Вот откуда я родом.
Встретившись с родиной, я почувствовал, что должен просить прощения за многое, очень многое. Я был исполнен покаянной мольбы о прощении. У Францля хотелось мне просить прощения, ему я причинил больше всего зла. Но Францль недоверчиво отворачивался от меня: «Поживем — увидим». У Ксавера хотелось мне просить прощения, — как могло, в самом деле, случиться, что я поссорился с ним! У Штехеле, учителя музыки, я просил прощения и обещал ему каждый день по часу играть «Грезы» Шумана. Перед бабушкой я тяжко провинился: мне хотелось поскорее вырасти и каждый месяц из моего заработка тайно класть в ее старомодный шкафчик десятимарковый золотой. И Христине я причинял много огорчений. Разве не гадко было задирать ей подол и этим выводить ее из себя? Наконец, родители. Я платил им черной неблагодарностью за все их добро. Но как только я вспомнил об отце, мое покаянное настроение сразу же поколебалось. Нет уж, лучше обратиться к этой прекрасной, мирной картине, обратиться к родине, где повсюду обитает господь бог, и молить его: «Прости меня… И избави меня от лукавого. Аминь».
Это была такая же прекрасная, мирная картина, как та, которую я нарисовал бабушке и под которой написал: «Радость».
Я чуть не забыл дополнить прекрасную, мирную картину кровопролитным боем под Мукденом, где японцы нанесли русским такое ужасное поражение. Генерал Стессель был моим героем, он и от нашего кайзера получил орден.
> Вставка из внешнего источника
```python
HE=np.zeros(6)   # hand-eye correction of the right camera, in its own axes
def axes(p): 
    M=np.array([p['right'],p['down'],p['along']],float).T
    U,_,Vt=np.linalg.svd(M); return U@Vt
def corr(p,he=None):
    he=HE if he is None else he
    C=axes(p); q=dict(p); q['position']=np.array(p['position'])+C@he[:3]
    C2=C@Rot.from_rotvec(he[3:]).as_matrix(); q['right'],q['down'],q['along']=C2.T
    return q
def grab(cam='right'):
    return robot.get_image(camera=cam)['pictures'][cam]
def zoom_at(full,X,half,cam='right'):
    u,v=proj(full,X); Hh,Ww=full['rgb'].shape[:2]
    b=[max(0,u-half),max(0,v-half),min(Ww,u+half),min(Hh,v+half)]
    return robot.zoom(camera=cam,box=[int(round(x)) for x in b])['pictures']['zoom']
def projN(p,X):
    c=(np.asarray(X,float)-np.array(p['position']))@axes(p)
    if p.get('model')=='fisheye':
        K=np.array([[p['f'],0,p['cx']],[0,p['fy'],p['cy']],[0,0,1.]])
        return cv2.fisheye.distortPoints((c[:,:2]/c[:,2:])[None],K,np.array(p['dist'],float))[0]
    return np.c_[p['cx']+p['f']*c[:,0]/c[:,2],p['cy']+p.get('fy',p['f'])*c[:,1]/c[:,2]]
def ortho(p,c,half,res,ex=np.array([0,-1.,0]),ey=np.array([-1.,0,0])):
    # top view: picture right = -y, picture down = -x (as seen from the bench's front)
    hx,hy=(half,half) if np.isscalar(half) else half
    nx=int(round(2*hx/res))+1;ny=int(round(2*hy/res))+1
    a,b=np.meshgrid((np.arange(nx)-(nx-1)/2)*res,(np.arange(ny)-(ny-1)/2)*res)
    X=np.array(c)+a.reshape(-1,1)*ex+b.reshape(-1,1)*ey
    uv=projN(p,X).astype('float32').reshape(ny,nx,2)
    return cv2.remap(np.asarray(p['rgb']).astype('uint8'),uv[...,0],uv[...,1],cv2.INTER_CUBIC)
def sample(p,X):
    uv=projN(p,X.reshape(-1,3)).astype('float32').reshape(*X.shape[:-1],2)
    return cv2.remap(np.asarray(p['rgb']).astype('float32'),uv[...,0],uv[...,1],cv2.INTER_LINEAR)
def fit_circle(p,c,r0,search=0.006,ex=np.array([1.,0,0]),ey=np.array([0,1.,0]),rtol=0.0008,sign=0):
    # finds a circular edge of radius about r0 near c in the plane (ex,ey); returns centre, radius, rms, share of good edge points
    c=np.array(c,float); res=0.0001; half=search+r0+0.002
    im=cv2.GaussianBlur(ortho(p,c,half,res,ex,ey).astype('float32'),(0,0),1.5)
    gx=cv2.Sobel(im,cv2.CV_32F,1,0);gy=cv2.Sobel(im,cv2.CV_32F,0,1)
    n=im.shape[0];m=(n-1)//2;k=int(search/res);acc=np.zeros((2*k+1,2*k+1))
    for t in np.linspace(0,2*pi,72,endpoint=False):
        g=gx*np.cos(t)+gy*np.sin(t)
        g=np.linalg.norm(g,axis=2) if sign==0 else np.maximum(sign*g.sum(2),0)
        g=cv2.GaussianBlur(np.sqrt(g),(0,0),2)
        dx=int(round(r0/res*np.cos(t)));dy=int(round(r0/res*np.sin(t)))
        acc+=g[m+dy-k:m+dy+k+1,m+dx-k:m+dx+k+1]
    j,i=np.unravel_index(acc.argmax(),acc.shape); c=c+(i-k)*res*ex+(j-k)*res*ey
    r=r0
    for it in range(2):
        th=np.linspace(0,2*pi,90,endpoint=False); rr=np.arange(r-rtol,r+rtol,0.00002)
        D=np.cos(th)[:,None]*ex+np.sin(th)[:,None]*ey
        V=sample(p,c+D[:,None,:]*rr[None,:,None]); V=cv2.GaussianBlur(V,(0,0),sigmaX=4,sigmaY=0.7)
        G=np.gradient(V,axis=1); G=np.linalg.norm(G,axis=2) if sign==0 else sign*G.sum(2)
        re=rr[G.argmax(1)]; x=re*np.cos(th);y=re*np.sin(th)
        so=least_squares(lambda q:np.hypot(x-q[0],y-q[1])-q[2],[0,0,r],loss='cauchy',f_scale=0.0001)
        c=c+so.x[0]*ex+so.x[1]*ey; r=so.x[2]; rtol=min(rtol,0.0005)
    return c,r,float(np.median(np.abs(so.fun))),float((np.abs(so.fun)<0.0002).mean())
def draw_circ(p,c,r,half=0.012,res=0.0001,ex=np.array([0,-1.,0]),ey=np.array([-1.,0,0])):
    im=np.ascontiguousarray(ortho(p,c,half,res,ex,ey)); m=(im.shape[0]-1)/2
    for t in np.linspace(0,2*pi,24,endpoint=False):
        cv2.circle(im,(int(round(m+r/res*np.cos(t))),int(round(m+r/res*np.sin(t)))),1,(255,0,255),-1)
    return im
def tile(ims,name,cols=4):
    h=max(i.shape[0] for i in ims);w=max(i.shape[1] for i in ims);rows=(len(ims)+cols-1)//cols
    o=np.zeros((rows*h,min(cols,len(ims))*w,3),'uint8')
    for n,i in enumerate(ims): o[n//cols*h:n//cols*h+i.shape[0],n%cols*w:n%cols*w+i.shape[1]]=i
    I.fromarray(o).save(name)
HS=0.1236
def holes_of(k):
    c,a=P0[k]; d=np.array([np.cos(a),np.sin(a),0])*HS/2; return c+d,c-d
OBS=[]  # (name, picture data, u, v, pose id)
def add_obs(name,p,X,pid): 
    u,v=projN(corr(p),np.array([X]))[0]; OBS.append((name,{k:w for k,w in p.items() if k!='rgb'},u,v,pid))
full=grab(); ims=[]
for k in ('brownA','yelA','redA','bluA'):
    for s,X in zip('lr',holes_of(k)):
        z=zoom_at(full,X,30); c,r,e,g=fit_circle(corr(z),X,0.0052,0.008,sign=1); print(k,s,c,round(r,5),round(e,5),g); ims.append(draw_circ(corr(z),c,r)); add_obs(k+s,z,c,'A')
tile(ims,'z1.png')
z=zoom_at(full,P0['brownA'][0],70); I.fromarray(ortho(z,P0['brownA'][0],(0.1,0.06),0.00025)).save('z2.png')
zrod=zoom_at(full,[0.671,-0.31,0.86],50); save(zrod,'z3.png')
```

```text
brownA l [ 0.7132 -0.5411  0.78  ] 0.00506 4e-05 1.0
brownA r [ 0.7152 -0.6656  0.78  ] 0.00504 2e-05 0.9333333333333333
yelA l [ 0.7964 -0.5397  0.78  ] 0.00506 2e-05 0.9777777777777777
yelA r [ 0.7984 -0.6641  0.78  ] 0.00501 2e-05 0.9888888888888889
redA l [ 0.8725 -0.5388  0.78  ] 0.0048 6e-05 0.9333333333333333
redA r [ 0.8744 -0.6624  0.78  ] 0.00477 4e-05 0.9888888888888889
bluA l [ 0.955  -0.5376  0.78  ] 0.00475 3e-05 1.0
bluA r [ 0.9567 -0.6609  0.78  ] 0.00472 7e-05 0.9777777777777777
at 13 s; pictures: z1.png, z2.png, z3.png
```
И все-таки Порт-Артур пал. Позже, правда, стало известно, что генерал Стессель был подкуплен японцами, поэтому он почти без сопротивления сдал крепость со всем гарнизоном. Тогда кайзер потребовал свой орден обратно.
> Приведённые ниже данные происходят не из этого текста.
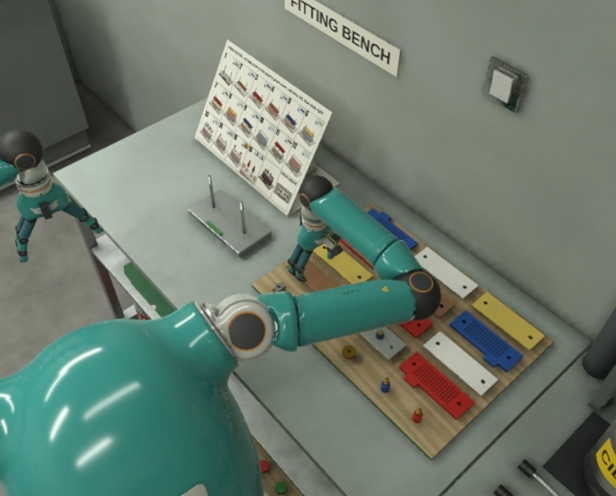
И вот из-за лугов и полей, из-за холмов и гор моей родины показался громадный русский флот, он подплывал все ближе. Тишину разорвал грохот страшного Цусимского боя, в котором японцы под командованием адмирала Того пустили ко дну русскую эскадру.
Я сидел высоко на марсе и обозревал море, покрытое трупами и обломками кораблей. На горизонте сплошную завесу клубящегося дыма прорезали вспышки выстрелов из огромных орудий. Столбом вздымалась вода, языки пламени вырывались из раскаленных бронированных башен. К броненосцам подкрадывались торпеды, проносясь почти у самой поверхности воды и оставляя за собой пенящиеся борозды. Так как мне ничего другого не пришло в голову, когда волны сомкнулись над моим тонущим кораблем, то я запел:
О черно-бело-красный флаг,
Мы все — твои сыны —
До гроба каждый вздох и шаг
Тебе отдать должны… Ура!
Отец знал все. Даже название каждой горной вершины. Он ничем не напоминал городского отца: не противился расспросам о той поре, когда был деревенским мальчиком, признавался, что любит свое прошлое, хотя в городе он последнее время не слишком охотно на него оглядывался.
Поутру, поднявшись, — «Генрих!» — будила его мама, — отец наполнял комнату бодрым свистом. За завтраком сидел на террасе без пиджака, пощипывал мать за щеку и нежно звал ее: «Бетти!» На мою тарелку он клал аппетитный крендель. В руках у мамы свисали с ложечки янтарные нити меда. За завтраком пахло хвоей и куковала кукушка. Отец часто снимал пенсне, его глаза не жалили теперь, не были колючими, как в городе, когда он читал свои судебные дела, и он весело хлопал себя по ляжкам волосатыми руками.
Отец повел меня в замок на горе.
Дома я не раз вырезал и склеивал из бумаги замок Нойшванштейн. Набив его ватой, я приступал к осаде и обстреливал замок зажженными спичками. Как только пламя охватывало его, я приказывал моим войскам переходить в наступление, а моему оркестру играть «Станем на молитву»… Оловянные солдатики, на которых была возложена защита крепости, плавились в бесформенные комочки. Убитые не выходили из игры, убитые и раненые даже продавались в отдельных коробках на Променаденплаце, в специальном магазине, который так незаметно притаился на углу площади, как будто в нем тайно велись войны: можно было часами простаивать перед его витриной, разглядывая наступающие армии и ярко раскрашенные поля сражений…
Отец держался так, словно был хозяином замка. Гордый и преисполненный сознания своей мощи, переходил он со мной из зала в зал. Валькирии парили на конях, на одном из гобеленов пел Лоэнгрин. Дворцовый привратник позволил нам полюбоваться королевским золотым рукомойником: вода текла из сверкающего клюва золотого лебедя с алмазными глазами. Посреди обнесенного колоннадой двора был искусственный пруд. В полуночный час, под звуки невидимого органа, льющиеся откуда-то сверху, король, одетый рыцарем-лебедем, садился в серебристо-голубую ладью.